Nampaknya dia seorang pemuda sederhana biasa saja. Terdapat ribuan orang pemuda seperti dia dan kehadirannya di sana sama sekali tidak menarik perhatian orang, kecuali isteri dan puteri Gui Lok karena pemuda itu memang dapat dibilang tampan dan sikapnya menarik.

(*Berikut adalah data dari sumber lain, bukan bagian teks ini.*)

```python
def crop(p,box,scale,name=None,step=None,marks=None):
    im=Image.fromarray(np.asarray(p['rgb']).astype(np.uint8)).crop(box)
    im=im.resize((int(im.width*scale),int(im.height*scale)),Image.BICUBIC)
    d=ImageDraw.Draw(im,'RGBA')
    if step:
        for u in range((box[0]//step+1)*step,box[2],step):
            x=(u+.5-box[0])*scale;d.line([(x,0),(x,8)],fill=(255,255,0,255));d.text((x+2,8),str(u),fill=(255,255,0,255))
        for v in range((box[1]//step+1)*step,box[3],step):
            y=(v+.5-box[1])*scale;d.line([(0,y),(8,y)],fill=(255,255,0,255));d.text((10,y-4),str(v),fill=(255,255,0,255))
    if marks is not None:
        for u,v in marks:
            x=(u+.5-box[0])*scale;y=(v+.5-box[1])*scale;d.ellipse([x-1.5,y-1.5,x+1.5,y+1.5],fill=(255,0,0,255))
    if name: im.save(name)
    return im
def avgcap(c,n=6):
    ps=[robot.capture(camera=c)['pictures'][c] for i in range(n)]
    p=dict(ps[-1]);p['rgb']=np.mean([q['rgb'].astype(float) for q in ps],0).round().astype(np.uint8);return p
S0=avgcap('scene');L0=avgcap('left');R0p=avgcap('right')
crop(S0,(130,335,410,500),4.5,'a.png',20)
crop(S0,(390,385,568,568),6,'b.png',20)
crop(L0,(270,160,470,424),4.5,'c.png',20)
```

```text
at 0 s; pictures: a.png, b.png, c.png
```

Akan tetapi, siapa pun yang telah mengenal pemuda ini pasti akan terkejut sekali melihat kehadirannya karena pemuda ini sebenarnya sama sekali bukan orang muda biasa saja, melainkan seorang pemuda gemblengan, murid dari dua orang di antara Delapan Dewa, kemudian digembleng lagi dalam hal ilmu sihir oleh mendiang Pek Mau San-jin dan masih beruntung pula dapat menjadi murid kakek Song Lo-jin yang aneh dan sakti. Pemuda ini bernama Tang Hay, atau lebih dikenal dengan sebutan Hay Hay saja.
Seperti halnya pendekar Pek Han Siong, semenjak kecil kehidupan Hay Hay juga diliputi penuh rahasia, menjadi rebutan dan sering terancam bahaya maut. Bahkan kehidupannya pada masa dia masih bayi erat hubungannya dengan Pek Han Siong.
Ibunya sudah tewas sejak dia masih bayi dan dia bahkan tidak tahu siapa nama ibunya. Ibunya adalah seorang gadis yang menjadi korban jai-hwa-cat yang berjuluk Ang-hong-cu, dan Si Kumbang Merah itu meninggalkan ibunya setelah mengandung. Ibunya membunuh diri di laut bersamanya, akan tetapi dia sendiri diselamatkan oleh mendiang kakek Pek Khun, yaitu kakek buyut dari Pek Han Siong.
Dia kemudian diaku anak oleh Pek Kong, ayah Pek Han Siong. Dia dijadikan pengganti Pek Han Siong yang dilarikan secara diam-diam karena anak itu dianggap Sin-tong dan diperebutkan oleh para pendeta Lama di Tibet karena dianggap sebagai calon guru besar di Tibet!
Pada saat dia masih bayi dan menjadi anak keluarga Pek, pengganti Pek Han Siong, dia diculik oleh suami isteri Lam-hai Siang-mo! Ia kemudian diambil anak oleh sepasang iblis itu dan namanya menjadi Siangkoan Hay, karena Lam-hai Siang-mo itu terdiri dari suami Siangkoan Leng dan isteri Ma Kim Li, dua orang datuk sesat yang amat jahat.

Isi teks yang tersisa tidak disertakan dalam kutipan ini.